November 21, 2001 at 12:42 pm
Can't I write a select statement that pulls data from two different tables even if the tables reside on two different dB's that are on the same server?
I'm using SQL2K without the service pack. I get the following error when I try:
Server: Msg 446, Level 16, State 9, Line 1
Cannot resolve collation conflict for equal to operation. Here is the T-SQL:
SELECT b.LastName, b.FirstName, a.ExpenseNo, a.EmployeeNo
FROM devExpense.dbo.ExpenseHeader AS a INNER JOIN devCorp.dbo.OrganizationEmployee AS b
ON a.EmployeeNo = b.EmployeeNo
where a.ExpenseNo = '1913-22-099-76441'
November 21, 2001 at 2:50 pm
Sounds like the two databases are defined with different collations and the server can't decide what equals means between them.
Cursors never.
DTS - only when needed and never to control.
November 21, 2001 at 3:27 pm
You can probably do it with an exlicit collation convertion - something like
SELECT b.LastName, b.FirstName, a.ExpenseNo, a.EmployeeNo
FROM devExpense.dbo.ExpenseHeader AS a INNER JOIN devCorp.dbo.OrganizationEmployee AS b
ON a.EmployeeNo collate Latin1_General_BIN = b.EmployeeNo collate Latin1_General_BIN
Cursors never.
DTS - only when needed and never to control.

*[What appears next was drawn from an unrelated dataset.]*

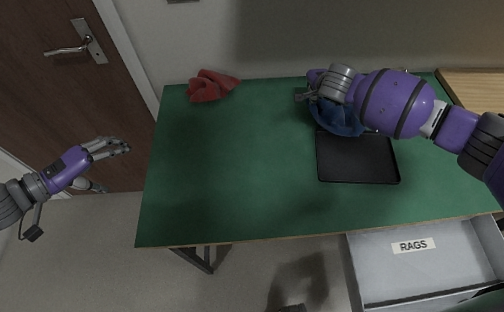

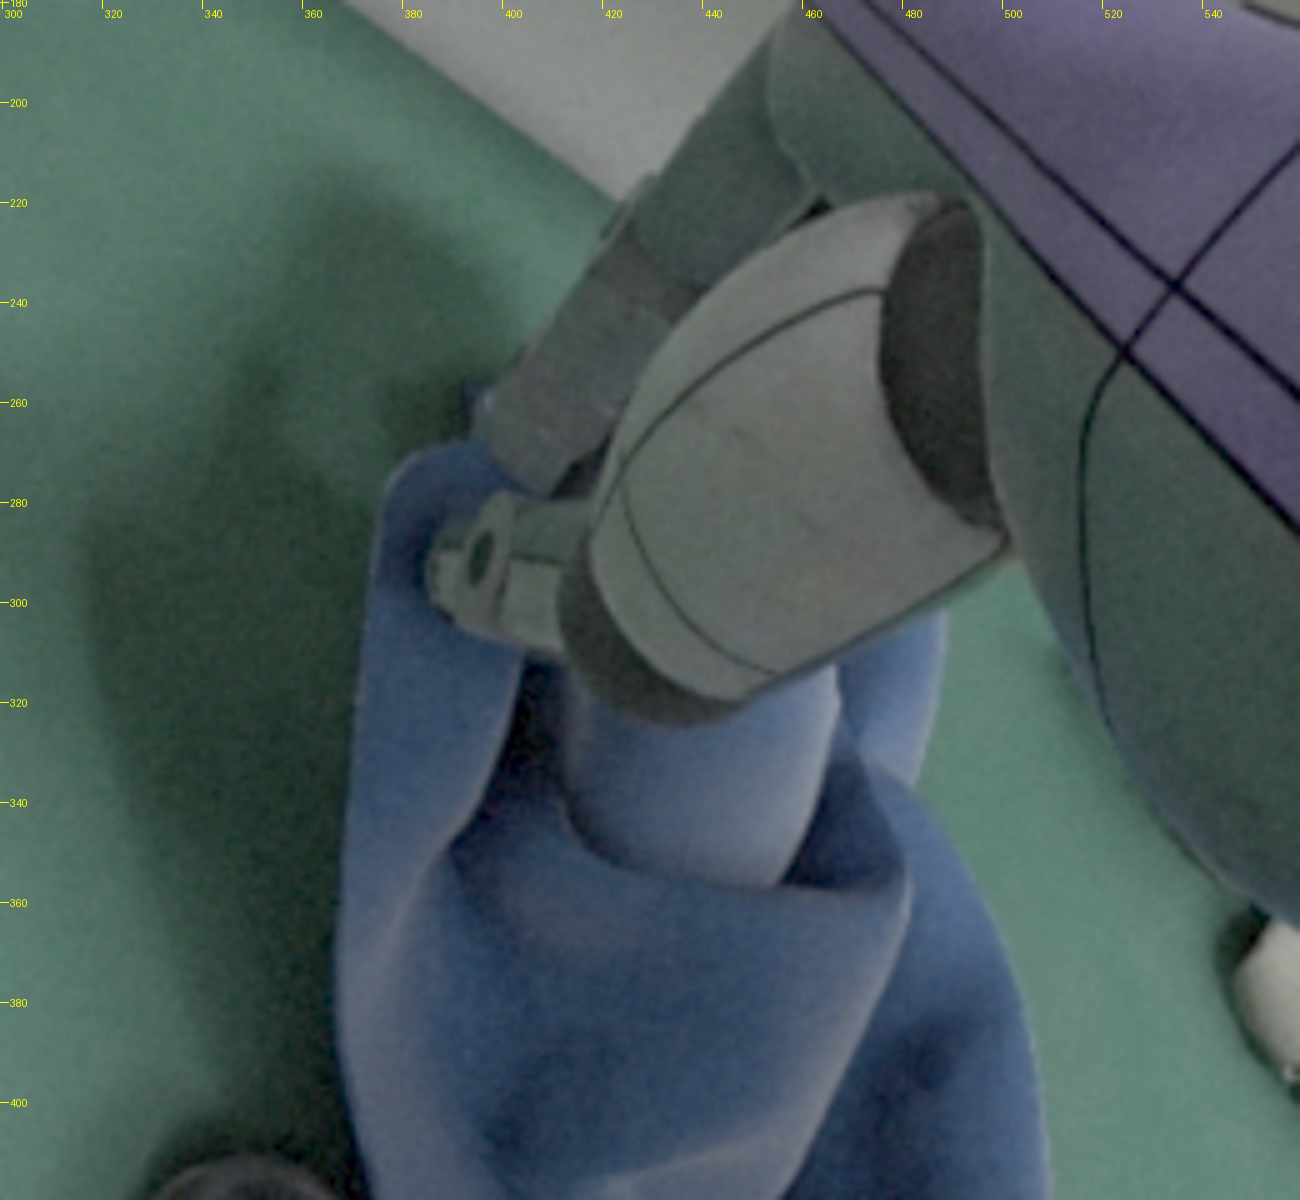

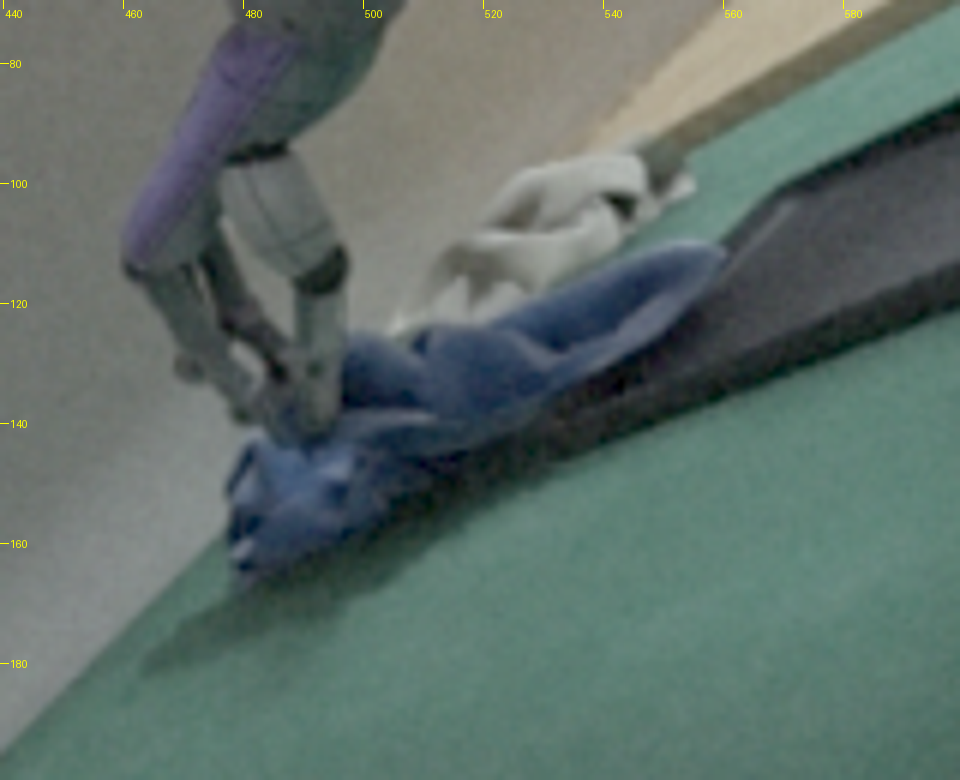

November 21, 2001 at 5:45 pm
Thank you nigelrivet. It works fantastic!! Many, many thanks and have a wonderful holiday...
September 10, 2004 at 10:12 am
Man... U save my work ! Thankz !!!
September 10, 2004 at 10:39 am
Since you got a collation error with the equals part of the JOIN, I'm wondering if SQL Server is thinking that was a date.
For example: If I want to check for a specific date/time I would do this:
WHERE mydatetime = '2004-09-10 12:00:00'
So it might be possible that SQL Server is thinking that you are looking for a date and time in the year 1913, but your format doesn't match any collation.